Spurs yet again had knocking on“” three quarters of the ball and did nothing with it. As the front players didn’t link up at all, while the defence was all over the place. Ben Davies captain, is he about to see off yet another manager.

Half-time and everyone is calling for Werner to be removed. He’s been beyond awful. We’ve gone from Kane and Son up front to Solanke and Werner. Moore for Werner seemed the obvious choice. But no Ange goes with Spence for Udogie.

The second half didn’t start any better than the first had panned out. Yet again, a side Spurs were playing looked coached while Spurs looked like they’d never been told anything about how to play.

Just after the hour Solanke was pulled, another game, another failure. £65m. 62 minutes no shots. I don’t know what his pressing stats were though. Bergvall made was as well, with Son and Maddison coming on.

It was a minute later when Coventry, deservedly, took the lead. It could have come earlier, when Fraser Forster was doing things he shouldn’t do. A lump up the park saw the big lump charge out of his area to take out Dragusin, who’d brushed off the Coventry attacker. Christ alone knows what the keeper was up to. Luckily Davies blocked the shot with a sliding challenge in front of the open goal.

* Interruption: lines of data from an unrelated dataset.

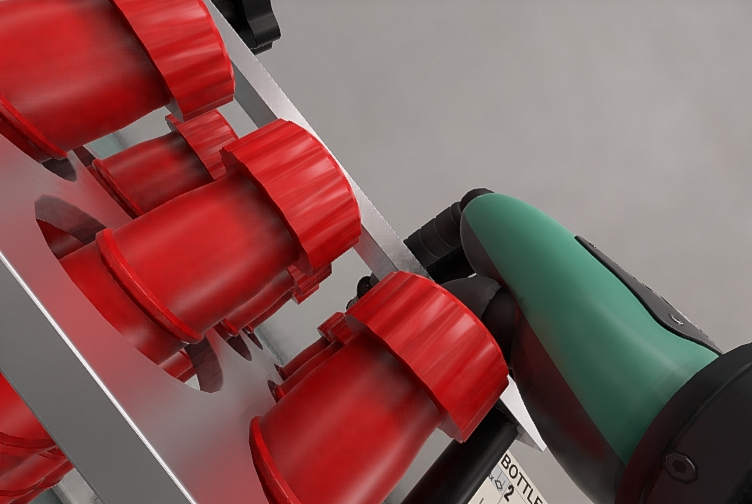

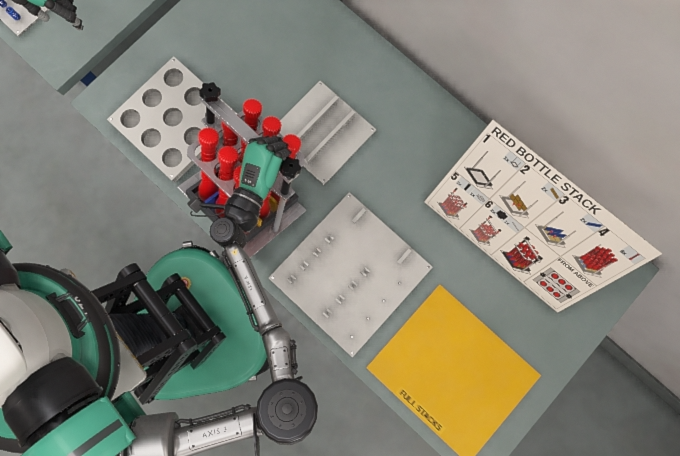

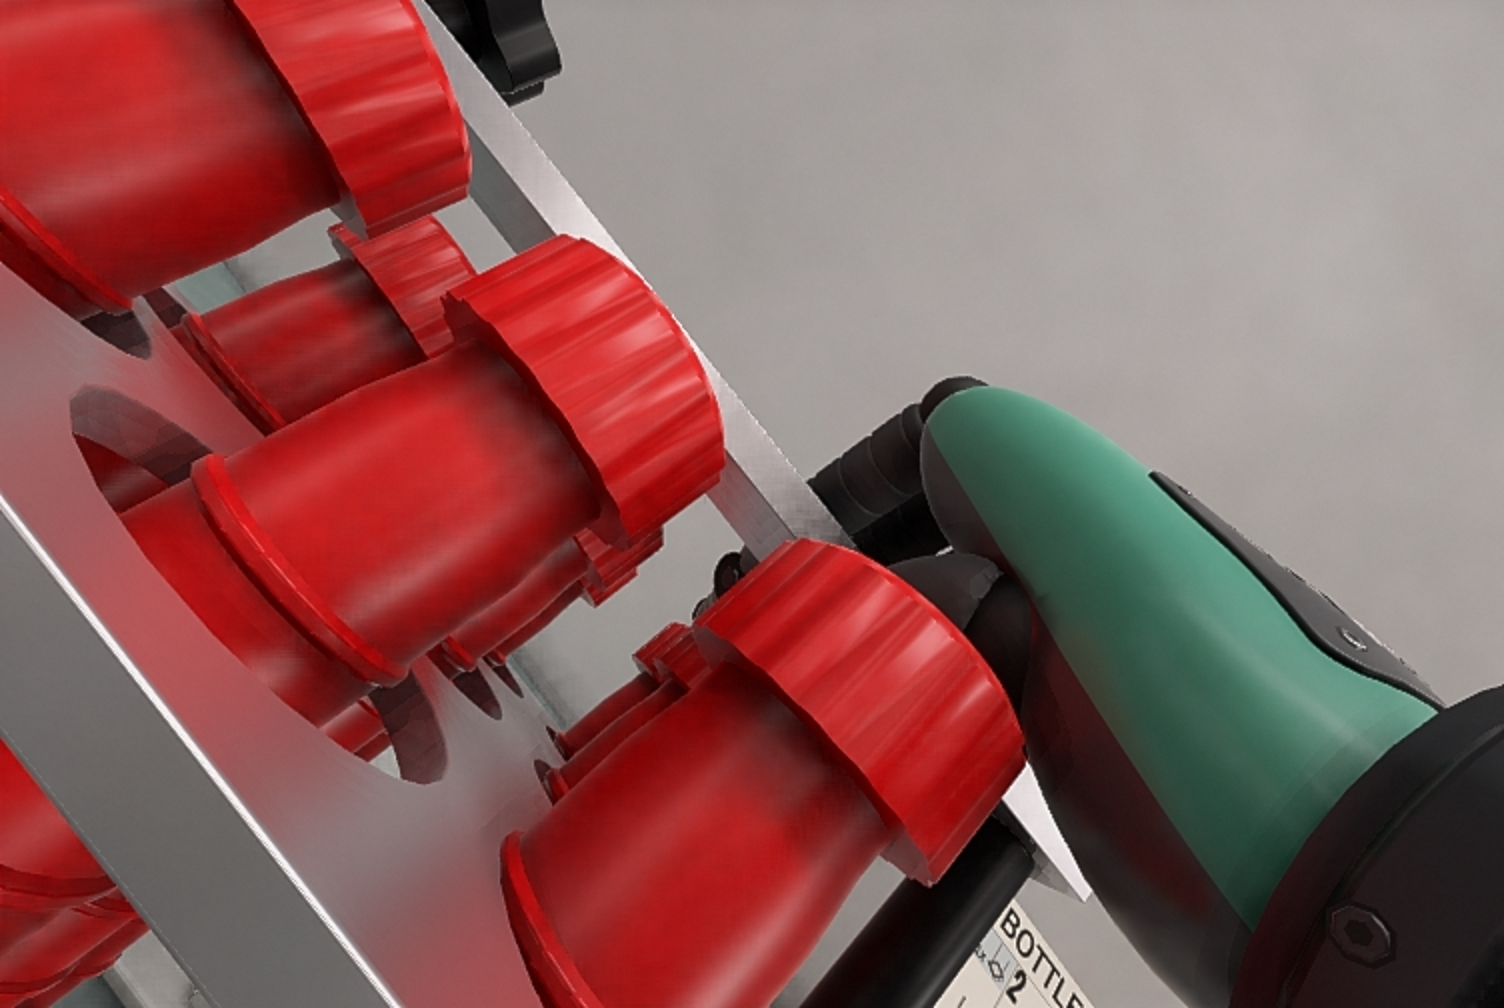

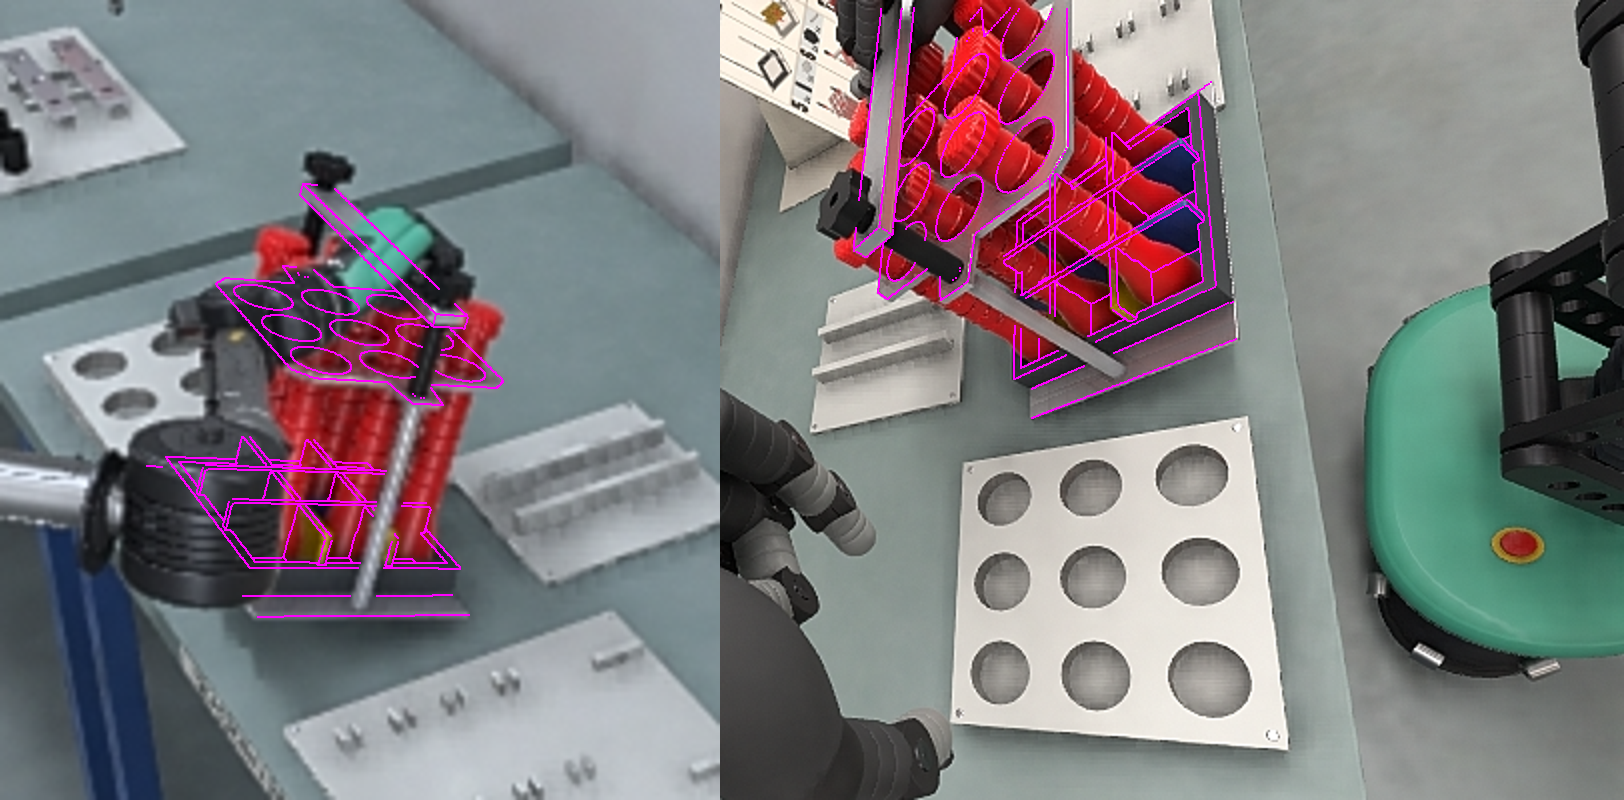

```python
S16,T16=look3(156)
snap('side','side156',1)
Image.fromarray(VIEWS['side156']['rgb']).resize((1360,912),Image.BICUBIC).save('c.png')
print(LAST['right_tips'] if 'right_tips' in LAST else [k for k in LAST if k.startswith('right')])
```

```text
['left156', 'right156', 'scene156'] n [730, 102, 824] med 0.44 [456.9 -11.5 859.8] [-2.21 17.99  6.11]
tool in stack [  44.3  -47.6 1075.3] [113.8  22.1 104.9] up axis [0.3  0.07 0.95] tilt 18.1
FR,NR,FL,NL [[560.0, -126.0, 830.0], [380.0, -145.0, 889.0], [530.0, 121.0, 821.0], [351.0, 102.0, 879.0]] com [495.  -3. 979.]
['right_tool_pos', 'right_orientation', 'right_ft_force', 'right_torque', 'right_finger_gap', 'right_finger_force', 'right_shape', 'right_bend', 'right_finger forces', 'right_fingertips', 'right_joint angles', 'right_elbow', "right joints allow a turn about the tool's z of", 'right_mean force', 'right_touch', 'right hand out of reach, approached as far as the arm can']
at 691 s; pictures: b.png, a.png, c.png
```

The Welshman had provided Spurs’ first attempt on target, from a corner on the hour. The opener came from a nice move by Coventry, with a cross from their left, into the forward, who was pretty free to knock it in. Far far too easy. But Ange is about attacking not defending. This was Coventry’s fifth attempt on goal, to Spurs one.

Werner went down injured, one piece of silver lining, but again Ange chose a favourite over giving a kid a chance. Kulusevski was on. Nothing much changed. With Coventry having good chances to kill the game off.

They didn’t, and in a Spursy way, they paid the price. Two minutes before the 90 was up, someone actually played the ball through the defence of Coventry and into the box. Kulusevski’s ball to Spence for the fullbacks first goal for the club. Ah Kulusevski the “game changer” so we were told by the fanbois. According to one stats people it was the one pass the Swede made that found a Spurs player in the quarter of an hour he was on the pitch. Another stats lot said he made a whole 2 accurate passes. Yeah, talk him up lads.

Three minutes later, into added time and Coventry’s fate was sealed. Bentancur won the ball in his own half, Johnson was wide open and screaming for it, the Uruguayan played the right ball, Johnson’s chip wasn’t the greatest but it was good enough to beat the keeper and score the winner.

It was a scoreline, a result, that will no doubt paper over a lot of cracks. A result that gives Ange a bit of breathing space but only for a few days, we’ll see how it goes against Brentford at the weekend. It’s funny, that Spurs tend to play their future manager not long before their current manager is binned off. Could Thomas Frank be that man?